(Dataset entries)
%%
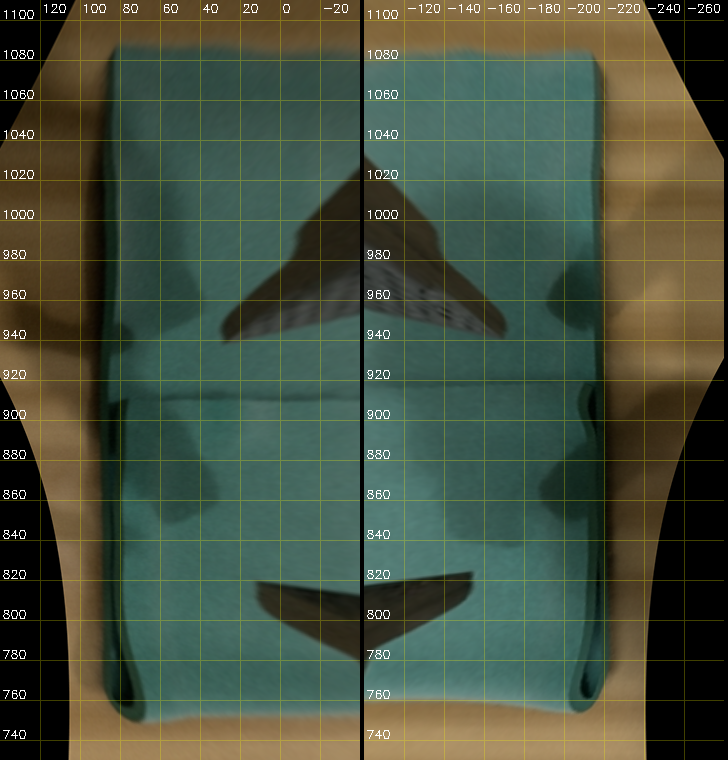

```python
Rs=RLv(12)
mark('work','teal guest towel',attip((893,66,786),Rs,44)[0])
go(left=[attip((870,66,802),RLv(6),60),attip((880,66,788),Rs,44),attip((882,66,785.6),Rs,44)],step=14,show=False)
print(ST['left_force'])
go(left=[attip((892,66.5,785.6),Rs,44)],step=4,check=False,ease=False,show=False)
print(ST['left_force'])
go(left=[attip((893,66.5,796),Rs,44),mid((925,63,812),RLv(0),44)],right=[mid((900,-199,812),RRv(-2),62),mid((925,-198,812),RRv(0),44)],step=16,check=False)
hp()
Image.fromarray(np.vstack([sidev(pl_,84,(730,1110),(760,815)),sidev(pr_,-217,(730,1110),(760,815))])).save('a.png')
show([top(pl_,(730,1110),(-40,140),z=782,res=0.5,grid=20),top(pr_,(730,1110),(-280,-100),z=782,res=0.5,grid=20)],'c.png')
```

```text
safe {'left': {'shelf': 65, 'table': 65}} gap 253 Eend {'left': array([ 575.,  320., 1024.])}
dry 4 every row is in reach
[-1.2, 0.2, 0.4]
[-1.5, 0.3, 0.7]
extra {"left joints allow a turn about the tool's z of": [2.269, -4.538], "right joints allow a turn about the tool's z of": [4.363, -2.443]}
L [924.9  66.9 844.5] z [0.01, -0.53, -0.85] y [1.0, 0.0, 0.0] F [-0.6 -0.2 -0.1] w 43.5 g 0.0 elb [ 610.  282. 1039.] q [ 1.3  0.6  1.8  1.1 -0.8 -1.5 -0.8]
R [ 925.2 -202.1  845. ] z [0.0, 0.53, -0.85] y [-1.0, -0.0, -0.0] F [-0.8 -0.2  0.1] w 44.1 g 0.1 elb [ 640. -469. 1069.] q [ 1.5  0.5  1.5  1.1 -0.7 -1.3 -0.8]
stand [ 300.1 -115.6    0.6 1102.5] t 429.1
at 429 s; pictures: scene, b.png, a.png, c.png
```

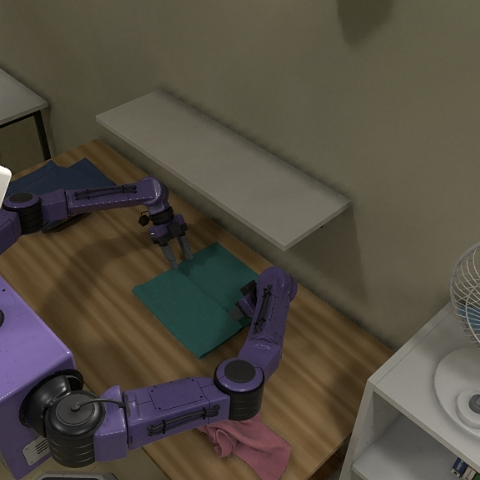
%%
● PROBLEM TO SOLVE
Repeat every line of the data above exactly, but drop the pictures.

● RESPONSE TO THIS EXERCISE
```python
Rs=RLv(12)
mark('work','teal guest towel',attip((893,66,786),Rs,44)[0])
go(left=[attip((870,66,802),RLv(6),60),attip((880,66,788),Rs,44),attip((882,66,785.6),Rs,44)],step=14,show=False)
print(ST['left_force'])
go(left=[attip((892,66.5,785.6),Rs,44)],step=4,check=False,ease=False,show=False)
print(ST['left_force'])
go(left=[attip((893,66.5,796),Rs,44),mid((925,63,812),RLv(0),44)],right=[mid((900,-199,812),RRv(-2),62),mid((925,-198,812),RRv(0),44)],step=16,check=False)
hp()
Image.fromarray(np.vstack([sidev(pl_,84,(730,1110),(760,815)),sidev(pr_,-217,(730,1110),(760,815))])).save('a.png')
show([top(pl_,(730,1110),(-40,140),z=782,res=0.5,grid=20),top(pr_,(730,1110),(-280,-100),z=782,res=0.5,grid=20)],'c.png')
```

```text
safe {'left': {'shelf': 65, 'table': 65}} gap 253 Eend {'left': array([ 575.,  320., 1024.])}
dry 4 every row is in reach
[-1.2, 0.2, 0.4]
[-1.5, 0.3, 0.7]
extra {"left joints allow a turn about the tool's z of": [2.269, -4.538], "right joints allow a turn about the tool's z of": [4.363, -2.443]}
L [924.9  66.9 844.5] z [0.01, -0.53, -0.85] y [1.0, 0.0, 0.0] F [-0.6 -0.2 -0.1] w 43.5 g 0.0 elb [ 610.  282. 1039.] q [ 1.3  0.6  1.8  1.1 -0.8 -1.5 -0.8]
R [ 925.2 -202.1  845. ] z [0.0, 0.53, -0.85] y [-1.0, -0.0, -0.0] F [-0.8 -0.2  0.1] w 44.1 g 0.1 elb [ 640. -469. 1069.] q [ 1.5  0.5  1.5  1.1 -0.7 -1.3 -0.8]
stand [ 300.1 -115.6    0.6 1102.5] t 429.1
at 429 s; pictures: scene, b.png, a.png, c.png
```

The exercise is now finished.